ParticleCollision

SmoothParticleNets

Description

The ParticleCollision layer pre-computes neighbor lists (i.e., “colliding” particles) for each given particle. That is, given a list of particle positions and a fixed radius, this layer returns a short list for each particle with the index of all other particles that are within that radius of it. To do this, internally the ParticleCollision layer creates a hashgrid and performs lookups based on that grid. The resulting neighbor list is designed to be used by the ConvSP layer to compute particle-particle interactions.
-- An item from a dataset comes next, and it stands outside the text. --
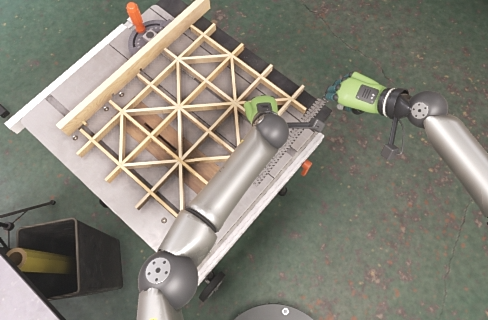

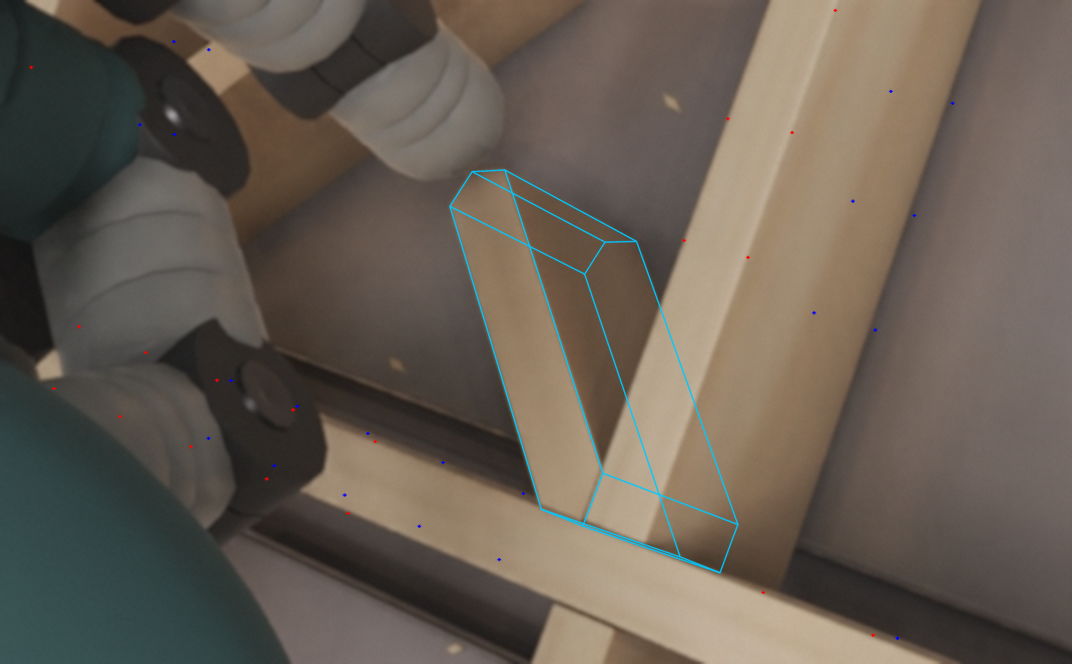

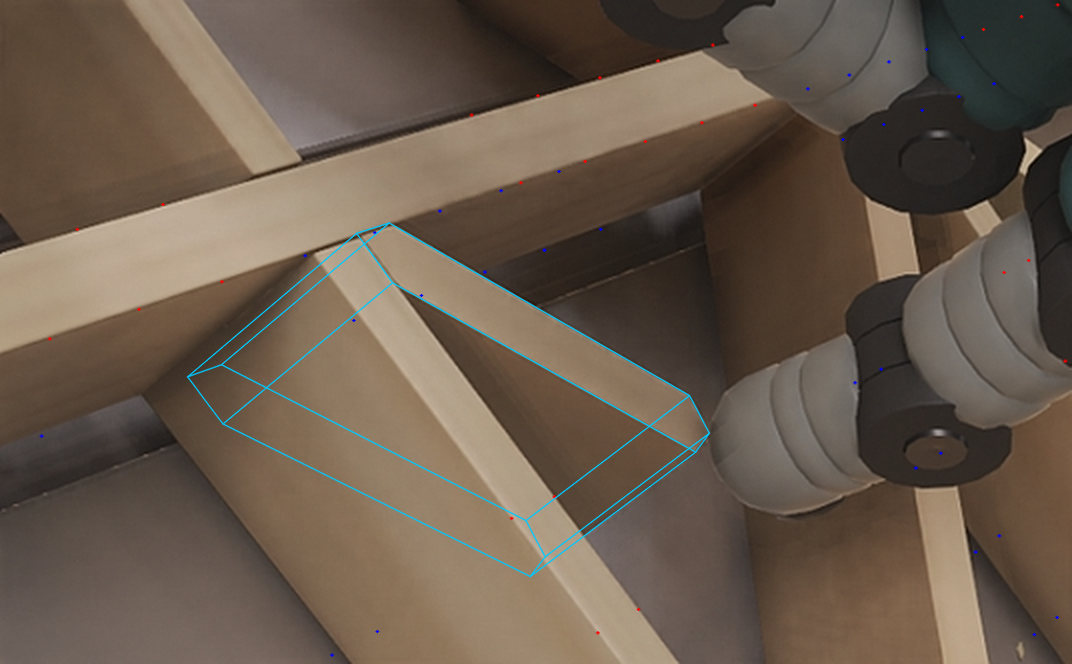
An important operation that this layer does alongside computing collisions is to reorder the particle list. The reordering places particles falling in the same grid cell in the hash grid next to each other in memory. By doing so, cache hits are increased dramatically during the computation of particle-particle interactions in ConvSP, resulting in a large speedup. Due to this reordering, the returned list of colliding neighbor indices are indices in the reordered list, not in the original. The standard use of this layer is to compute collisions, make as many calls to ConvSP as are desired, then use the ReorderData layer to return the particle list to its original order. It is important to emphasize that reordering the data according to the hash grid is critical for perfomance of the ConvSP layer.

ParticleCollision is implemented as a subclass of torch.nn.Module. This allows it to be used in the same manner as any other PyTorch layer (e.g., conv2d). There are no gradients to compute for this layer, so it simply passes them through when calling backward.

Example

Assume locs is a BxNxD tensor containing the locations of N D-dimensional particles across B batches and vel is a same size tensor containing the particle’s velocities.

coll = ParticleCollision(ndim, radius)
# PartileCollision reorders locs and vel.
locs, vel, idxs, neighbors = coll(locs, vel)

Documentation

ParticleCollision provides two functions: a constructor and forward. Forward is called by calling the layer object itself (in the same manner as any standard PyTorch layer).